Studio album by Cowboy
- Released: October 1971
- Studio: Various studios Capricorn Sound Studios; (Macon, Georgia); Muscle Shoals Sound Studios; (Sheffield, Alabama); ;
- Genre: Country rock; Southern rock;
- Length: 43:57
- Label: Capricorn
- Producer: Johnny Sandlin

Cowboy chronology
| Reach for the Sky (1970) | 5'll Getcha Ten (1971) | Boyer and Talton (1974) |

= 5'll Getcha Ten =

5'll Getcha Ten is the second studio album by American rock band Cowboy. Produced by Johnny Sandlin, the album was released in October 1971 by Capricorn Records. Cowboy formed in 1969 by songwriters Tommy Talton and Scott Boyer. The group was signed to Macon, Georgia-based Capricorn Records by the suggestion of Duane Allman, guitarist and leader of the Allman Brothers Band. Cowboy's first album, Reach for the Sky, was released in 1970, and they supported the Allman Brothers on a national tour between 1970–71. 5'll Getcha Ten was recorded at both Capricorn's studio in Macon and Muscle Shoals Sound Studios in Sheffield, Alabama, as the former was still under construction at the time.

==Background==
5'll Getcha Ten was released in October 1971. Songwriter and co-founder Talton remembered that while the LP carried the carefree nature of its predecessor, it reflected a maturation in their musicianship, honed while on the road touring. "There was a sense that this is our job now [...] Suddenly we owed money to our record company," he recalled. The group had double the songs necessary for recording a new album, as they were frequently writing. "All My Friends" was inspired by the numerous friends who would stop by the band's rural farmhouse in Macon where they often resided. Gregg Allman would later cover the song on his 1973 album Laid Back. "The Wonder"—a staunch anti-war anthem—was written by John McKenze, who was a friend of the band from their beginnings in Florida. Much of Talton's lyricism comes from a spiritual place, though he has said it held no basis in organized religion.
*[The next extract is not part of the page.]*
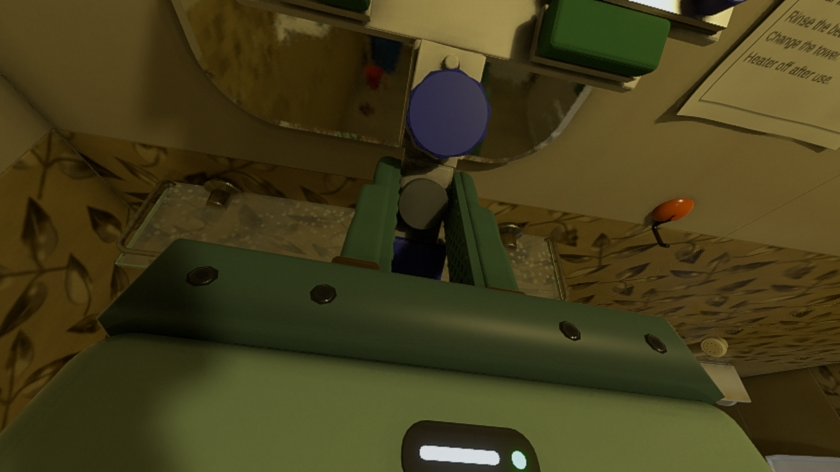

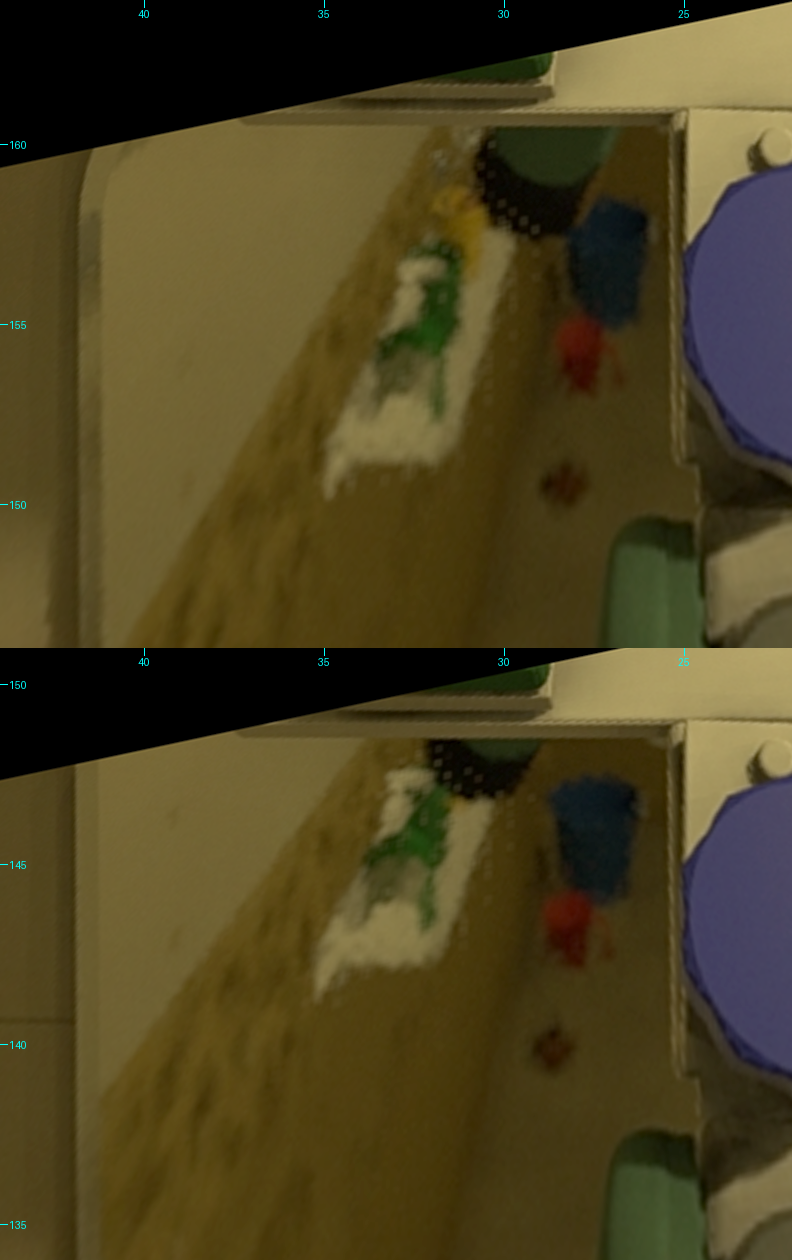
In a later reissue for the album's liner notes, he explains that the song "5'll Getcha Ten" was penned after experiencing a turbulent ride through a storm while on the way to a performance in Atlanta. "It's just my little personal observation about how sometimes we don't pay attention to the magnitude of it all," he said.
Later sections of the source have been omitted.